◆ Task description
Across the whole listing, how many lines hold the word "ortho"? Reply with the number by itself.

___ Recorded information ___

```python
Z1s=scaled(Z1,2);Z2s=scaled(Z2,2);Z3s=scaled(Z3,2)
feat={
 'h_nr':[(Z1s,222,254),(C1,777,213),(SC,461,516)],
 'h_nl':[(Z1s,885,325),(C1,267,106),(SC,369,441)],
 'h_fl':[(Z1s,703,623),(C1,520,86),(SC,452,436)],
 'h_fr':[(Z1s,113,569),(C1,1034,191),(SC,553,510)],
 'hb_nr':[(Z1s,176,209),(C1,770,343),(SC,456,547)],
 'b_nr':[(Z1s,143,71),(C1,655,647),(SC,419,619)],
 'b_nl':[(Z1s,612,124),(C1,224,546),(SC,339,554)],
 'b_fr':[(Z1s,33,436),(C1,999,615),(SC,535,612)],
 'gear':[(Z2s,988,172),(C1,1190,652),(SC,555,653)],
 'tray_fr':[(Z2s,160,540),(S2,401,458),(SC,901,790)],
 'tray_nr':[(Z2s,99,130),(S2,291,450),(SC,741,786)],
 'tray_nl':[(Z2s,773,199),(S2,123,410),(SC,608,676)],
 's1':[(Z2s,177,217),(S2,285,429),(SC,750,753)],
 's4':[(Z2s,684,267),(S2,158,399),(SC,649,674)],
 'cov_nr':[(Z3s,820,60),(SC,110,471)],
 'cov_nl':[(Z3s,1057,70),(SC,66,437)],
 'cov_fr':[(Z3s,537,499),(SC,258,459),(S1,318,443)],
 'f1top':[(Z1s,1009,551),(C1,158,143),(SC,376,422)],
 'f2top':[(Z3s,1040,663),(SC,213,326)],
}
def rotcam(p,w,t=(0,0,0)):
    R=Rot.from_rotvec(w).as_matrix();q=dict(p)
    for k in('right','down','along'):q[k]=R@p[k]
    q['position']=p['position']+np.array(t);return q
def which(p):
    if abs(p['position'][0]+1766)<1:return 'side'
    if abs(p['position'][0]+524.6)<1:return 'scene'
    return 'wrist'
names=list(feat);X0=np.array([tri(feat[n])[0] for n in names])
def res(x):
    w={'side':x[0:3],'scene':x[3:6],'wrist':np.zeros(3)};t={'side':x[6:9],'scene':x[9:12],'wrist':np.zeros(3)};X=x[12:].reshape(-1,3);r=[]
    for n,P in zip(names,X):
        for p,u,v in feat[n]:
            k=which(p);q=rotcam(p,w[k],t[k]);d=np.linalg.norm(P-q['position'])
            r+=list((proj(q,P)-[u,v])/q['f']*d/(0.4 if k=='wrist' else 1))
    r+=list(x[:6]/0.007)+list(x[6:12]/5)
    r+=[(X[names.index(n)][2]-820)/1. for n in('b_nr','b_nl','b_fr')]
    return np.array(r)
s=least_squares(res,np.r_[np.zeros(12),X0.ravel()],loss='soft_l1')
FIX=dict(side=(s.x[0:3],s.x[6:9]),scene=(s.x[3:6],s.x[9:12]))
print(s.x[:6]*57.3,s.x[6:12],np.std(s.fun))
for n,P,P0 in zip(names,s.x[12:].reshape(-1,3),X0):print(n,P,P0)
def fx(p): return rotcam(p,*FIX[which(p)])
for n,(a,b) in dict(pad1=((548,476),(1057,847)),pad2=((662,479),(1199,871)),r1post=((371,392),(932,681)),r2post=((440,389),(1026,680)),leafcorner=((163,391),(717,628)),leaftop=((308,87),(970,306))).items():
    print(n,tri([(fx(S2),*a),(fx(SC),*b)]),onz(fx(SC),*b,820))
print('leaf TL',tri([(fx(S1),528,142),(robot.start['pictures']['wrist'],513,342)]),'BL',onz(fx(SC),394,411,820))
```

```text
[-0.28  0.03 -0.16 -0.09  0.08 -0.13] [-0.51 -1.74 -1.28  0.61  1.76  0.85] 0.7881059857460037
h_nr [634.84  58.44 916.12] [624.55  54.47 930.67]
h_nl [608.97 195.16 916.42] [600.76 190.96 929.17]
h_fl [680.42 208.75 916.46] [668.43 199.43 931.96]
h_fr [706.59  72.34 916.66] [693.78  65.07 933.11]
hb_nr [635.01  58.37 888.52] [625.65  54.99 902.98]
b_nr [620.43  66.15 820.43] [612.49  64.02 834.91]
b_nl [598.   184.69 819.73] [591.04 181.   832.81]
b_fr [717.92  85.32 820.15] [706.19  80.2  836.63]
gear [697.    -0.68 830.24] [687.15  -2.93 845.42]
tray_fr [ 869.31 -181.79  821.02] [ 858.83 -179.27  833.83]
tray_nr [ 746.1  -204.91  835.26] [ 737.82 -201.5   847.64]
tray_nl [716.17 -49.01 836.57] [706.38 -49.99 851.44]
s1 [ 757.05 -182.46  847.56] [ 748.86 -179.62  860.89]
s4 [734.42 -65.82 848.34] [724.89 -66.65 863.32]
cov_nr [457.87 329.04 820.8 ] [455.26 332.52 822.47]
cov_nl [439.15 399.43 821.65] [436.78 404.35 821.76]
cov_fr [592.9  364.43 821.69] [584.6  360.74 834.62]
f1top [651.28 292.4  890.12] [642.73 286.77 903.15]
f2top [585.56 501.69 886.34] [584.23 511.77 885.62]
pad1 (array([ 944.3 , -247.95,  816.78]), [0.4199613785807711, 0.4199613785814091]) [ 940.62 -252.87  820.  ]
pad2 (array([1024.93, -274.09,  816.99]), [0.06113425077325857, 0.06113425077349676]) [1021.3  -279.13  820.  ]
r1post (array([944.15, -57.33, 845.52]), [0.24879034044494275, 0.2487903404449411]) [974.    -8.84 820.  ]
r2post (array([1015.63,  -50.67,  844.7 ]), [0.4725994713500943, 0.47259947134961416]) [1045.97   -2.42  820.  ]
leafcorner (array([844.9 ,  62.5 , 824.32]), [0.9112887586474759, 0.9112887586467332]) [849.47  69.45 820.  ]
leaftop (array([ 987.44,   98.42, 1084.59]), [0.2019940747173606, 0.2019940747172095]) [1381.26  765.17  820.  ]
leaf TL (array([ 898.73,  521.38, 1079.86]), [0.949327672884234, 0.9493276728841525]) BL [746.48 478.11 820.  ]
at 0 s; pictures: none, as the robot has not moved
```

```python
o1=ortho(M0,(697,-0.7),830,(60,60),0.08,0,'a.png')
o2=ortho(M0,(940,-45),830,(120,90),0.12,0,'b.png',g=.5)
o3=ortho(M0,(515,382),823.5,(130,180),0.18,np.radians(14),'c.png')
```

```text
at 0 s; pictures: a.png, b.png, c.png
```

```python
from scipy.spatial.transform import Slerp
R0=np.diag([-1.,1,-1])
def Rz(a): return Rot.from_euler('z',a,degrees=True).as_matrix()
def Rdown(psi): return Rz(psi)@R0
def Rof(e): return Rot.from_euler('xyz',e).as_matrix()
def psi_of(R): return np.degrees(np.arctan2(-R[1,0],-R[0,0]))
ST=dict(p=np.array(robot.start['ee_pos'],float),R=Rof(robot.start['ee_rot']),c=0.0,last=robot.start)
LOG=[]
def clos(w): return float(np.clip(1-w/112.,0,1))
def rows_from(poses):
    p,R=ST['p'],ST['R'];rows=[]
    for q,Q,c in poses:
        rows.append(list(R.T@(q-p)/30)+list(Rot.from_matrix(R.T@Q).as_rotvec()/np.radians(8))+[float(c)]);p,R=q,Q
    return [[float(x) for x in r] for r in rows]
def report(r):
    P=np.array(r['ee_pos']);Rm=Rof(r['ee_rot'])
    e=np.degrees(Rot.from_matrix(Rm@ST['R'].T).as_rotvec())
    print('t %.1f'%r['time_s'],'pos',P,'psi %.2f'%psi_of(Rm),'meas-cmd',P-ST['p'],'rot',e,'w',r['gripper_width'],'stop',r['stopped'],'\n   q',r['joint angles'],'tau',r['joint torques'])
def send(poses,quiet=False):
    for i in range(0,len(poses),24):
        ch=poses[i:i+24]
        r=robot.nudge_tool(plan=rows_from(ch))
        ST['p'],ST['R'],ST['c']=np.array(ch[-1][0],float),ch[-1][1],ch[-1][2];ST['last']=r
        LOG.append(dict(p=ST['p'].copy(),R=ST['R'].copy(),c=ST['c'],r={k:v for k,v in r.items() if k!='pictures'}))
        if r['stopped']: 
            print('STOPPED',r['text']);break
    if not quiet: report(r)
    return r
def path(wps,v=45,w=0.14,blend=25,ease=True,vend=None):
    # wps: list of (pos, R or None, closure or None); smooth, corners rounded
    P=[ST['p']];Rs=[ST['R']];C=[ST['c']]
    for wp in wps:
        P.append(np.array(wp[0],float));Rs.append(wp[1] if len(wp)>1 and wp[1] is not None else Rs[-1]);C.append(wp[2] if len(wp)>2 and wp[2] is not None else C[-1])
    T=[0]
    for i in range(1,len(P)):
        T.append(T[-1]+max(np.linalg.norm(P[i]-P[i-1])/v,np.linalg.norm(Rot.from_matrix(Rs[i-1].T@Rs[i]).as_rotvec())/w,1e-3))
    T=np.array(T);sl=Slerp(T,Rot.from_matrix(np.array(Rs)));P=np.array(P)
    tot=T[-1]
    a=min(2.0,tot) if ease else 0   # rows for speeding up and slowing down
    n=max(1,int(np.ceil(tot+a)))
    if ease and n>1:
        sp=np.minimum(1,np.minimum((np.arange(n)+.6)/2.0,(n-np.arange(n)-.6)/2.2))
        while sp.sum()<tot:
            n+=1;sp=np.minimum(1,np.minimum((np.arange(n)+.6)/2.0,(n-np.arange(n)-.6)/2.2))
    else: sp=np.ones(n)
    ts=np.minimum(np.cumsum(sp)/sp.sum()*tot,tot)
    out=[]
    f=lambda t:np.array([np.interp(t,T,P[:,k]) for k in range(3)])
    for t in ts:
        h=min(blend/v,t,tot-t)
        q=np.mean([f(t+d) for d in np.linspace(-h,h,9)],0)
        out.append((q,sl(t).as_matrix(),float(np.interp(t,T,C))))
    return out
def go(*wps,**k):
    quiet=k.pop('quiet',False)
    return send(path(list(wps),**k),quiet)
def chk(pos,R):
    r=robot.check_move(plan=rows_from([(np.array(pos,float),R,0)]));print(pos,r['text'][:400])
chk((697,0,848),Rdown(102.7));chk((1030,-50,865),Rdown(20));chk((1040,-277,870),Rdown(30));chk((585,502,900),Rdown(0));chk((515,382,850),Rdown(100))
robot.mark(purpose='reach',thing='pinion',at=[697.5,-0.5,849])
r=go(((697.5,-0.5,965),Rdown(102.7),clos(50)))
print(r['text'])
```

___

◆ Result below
3